Rezension zu "Wie man Kinderbilder nicht betrachten soll" von Arno Stern
Noch bevor kleine Kinder beginnen, die Wörter und den Reichtum der Sprache zu entdecken, beginnen sie, wenn man ihnen die entsprechenden Materialien zur Verfügung stellt, zu malen. Bilder entstehen da, mit denen die eifrigen und ehrgeizigen Erwachsene nichts anfangen können, und deshalb gleich daran heruminterpretieren oder gar die Bilder bewerten.
Der 1924 geborene Arno Stern ist der Begründer des sogenannten Malorts, eines geschützten Raumes, in dem Kinder frei von jeder (kunsterzieherischen) Erwartung ihre Spuren auf dem Papier ziehen können. In langen Jahren der Arbeit mit Kindern hat er festgestellt, dass die Kinder ihre Bilder aus den gleichen eigentümlichen Figuren zusammensetzen. Auf vielen Forschungsreisen in z.T sehr abgelegene Teile der Welt fand er bei pädagogisch völlig unbeeinflussten Kindern die gleichen Gebilde in der gleichen Reihenfolge. Er nannte dieses Phänomen „Formulation“, ein zeichnerisches Gefüge, das allen Menschen wie eine Art genetisches Programm innewohnt.
Es sind pränatale, perinatale und frühkindliche Erinnerungen und Eindrücke, die die Kinder da in ihren Bildern verarbeiten. Mit dieser Auffassung stand Arno Stern viele Jahrzehnte gegen die herrschende wissenschaftliche Meinung. Doch seit einiger Zeit haben neue Forschungen und Erkenntnisse aus der Epigenetik, der Hirnforschung und der Embryologie Sterns Erkenntnisse bestätigt.
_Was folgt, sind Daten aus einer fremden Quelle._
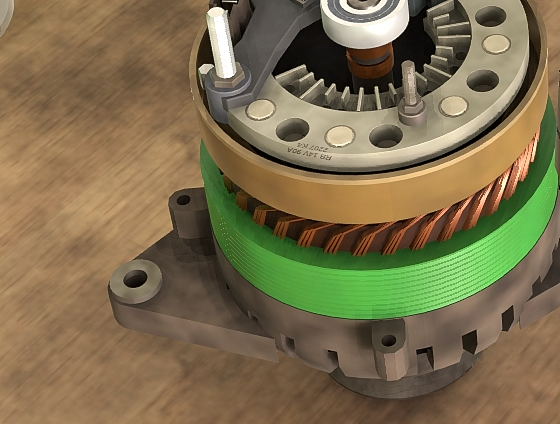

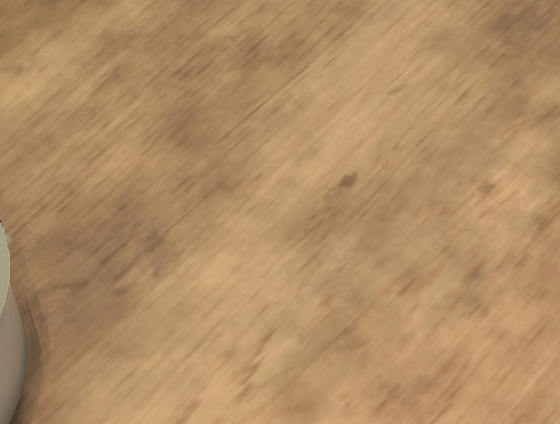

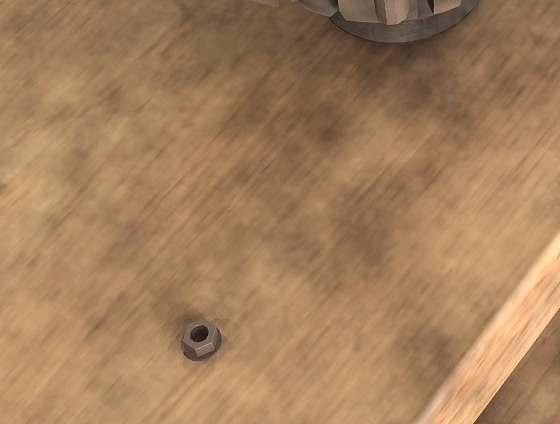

Das vorliegende Buch ist eine mit vielen farbigen Beispielen versehene Einführung in seine Methode, eine konsequente Absage an jede Kunsterziehung, Es ist deshalb nicht nur für Eltern, sondern für alle Menschen, die in Kindergarten, Schule oder Therapie mit Kindern und deren Bildern arbeiten eine wichtige Korrektur bisheriger Auffassungen und Praxis.
Und so wie das Kind laut Stern in seinem ureigenen Tempo mit Pinsel und Farbe umgehen soll, so soll auch sein weiteres Aufwachsen frei sein, jenseits von erzieherischer Kontrolle und ständiger Beobachtung.